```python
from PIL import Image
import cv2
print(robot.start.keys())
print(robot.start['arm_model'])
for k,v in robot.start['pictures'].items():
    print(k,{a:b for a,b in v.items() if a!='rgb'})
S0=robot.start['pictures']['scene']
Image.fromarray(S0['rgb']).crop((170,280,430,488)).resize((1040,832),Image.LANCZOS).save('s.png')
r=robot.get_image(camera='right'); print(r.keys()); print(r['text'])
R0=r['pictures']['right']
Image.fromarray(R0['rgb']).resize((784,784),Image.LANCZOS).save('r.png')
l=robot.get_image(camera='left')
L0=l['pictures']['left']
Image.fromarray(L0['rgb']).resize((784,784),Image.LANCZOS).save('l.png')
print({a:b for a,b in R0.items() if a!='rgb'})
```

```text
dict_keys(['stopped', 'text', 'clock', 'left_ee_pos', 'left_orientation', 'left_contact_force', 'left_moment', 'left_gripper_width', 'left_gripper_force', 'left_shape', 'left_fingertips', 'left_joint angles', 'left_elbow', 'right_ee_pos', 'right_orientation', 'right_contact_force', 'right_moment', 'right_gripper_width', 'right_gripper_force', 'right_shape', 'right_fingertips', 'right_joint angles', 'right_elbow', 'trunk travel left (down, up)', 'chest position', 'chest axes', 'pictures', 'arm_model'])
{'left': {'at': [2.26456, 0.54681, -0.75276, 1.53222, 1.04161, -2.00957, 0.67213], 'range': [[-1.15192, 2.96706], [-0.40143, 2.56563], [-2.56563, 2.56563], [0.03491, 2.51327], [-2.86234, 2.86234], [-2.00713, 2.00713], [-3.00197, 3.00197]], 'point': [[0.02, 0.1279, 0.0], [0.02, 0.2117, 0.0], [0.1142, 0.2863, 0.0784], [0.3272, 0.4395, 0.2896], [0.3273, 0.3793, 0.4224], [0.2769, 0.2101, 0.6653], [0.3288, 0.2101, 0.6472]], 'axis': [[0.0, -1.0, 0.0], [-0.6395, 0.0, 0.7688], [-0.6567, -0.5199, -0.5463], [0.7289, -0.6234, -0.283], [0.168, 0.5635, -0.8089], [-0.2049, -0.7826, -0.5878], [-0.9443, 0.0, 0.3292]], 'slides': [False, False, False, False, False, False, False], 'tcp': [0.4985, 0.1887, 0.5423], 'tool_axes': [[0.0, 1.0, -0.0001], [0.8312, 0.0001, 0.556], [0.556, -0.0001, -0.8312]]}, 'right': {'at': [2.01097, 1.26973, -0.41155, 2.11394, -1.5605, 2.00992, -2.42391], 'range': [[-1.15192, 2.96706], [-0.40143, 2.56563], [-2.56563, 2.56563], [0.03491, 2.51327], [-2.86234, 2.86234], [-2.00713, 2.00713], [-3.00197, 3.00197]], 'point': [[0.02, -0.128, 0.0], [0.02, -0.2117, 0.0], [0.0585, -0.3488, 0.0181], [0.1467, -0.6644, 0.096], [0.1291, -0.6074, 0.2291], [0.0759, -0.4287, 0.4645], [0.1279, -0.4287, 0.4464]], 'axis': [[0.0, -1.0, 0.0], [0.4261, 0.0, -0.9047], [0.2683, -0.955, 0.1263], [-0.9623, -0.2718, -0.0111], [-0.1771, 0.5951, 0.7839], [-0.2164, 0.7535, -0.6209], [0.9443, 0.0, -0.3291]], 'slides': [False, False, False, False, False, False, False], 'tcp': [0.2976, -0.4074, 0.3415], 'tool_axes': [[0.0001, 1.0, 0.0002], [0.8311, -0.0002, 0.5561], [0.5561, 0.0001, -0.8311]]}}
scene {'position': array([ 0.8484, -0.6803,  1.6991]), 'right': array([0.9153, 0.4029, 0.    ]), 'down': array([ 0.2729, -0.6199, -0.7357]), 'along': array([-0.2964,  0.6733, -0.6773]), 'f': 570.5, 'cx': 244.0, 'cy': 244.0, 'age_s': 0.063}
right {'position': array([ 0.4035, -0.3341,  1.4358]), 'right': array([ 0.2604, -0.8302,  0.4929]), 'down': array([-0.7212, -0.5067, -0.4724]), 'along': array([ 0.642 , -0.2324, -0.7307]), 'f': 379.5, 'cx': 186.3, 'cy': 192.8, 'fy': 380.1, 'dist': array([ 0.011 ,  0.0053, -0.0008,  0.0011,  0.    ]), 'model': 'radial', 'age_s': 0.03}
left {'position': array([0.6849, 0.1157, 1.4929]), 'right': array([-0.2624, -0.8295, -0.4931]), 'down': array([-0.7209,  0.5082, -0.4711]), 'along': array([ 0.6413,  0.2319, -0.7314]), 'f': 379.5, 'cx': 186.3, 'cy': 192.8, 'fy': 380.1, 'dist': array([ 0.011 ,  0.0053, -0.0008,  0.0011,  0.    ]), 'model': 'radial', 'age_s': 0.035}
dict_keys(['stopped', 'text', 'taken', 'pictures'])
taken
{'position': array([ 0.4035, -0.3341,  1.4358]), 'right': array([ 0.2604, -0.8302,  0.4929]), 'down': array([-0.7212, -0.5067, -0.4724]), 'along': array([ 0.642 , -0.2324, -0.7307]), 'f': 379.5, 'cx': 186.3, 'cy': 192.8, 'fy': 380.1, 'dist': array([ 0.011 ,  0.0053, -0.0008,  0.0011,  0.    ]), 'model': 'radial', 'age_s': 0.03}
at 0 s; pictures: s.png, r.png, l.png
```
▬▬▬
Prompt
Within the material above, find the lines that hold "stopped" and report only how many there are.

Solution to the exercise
2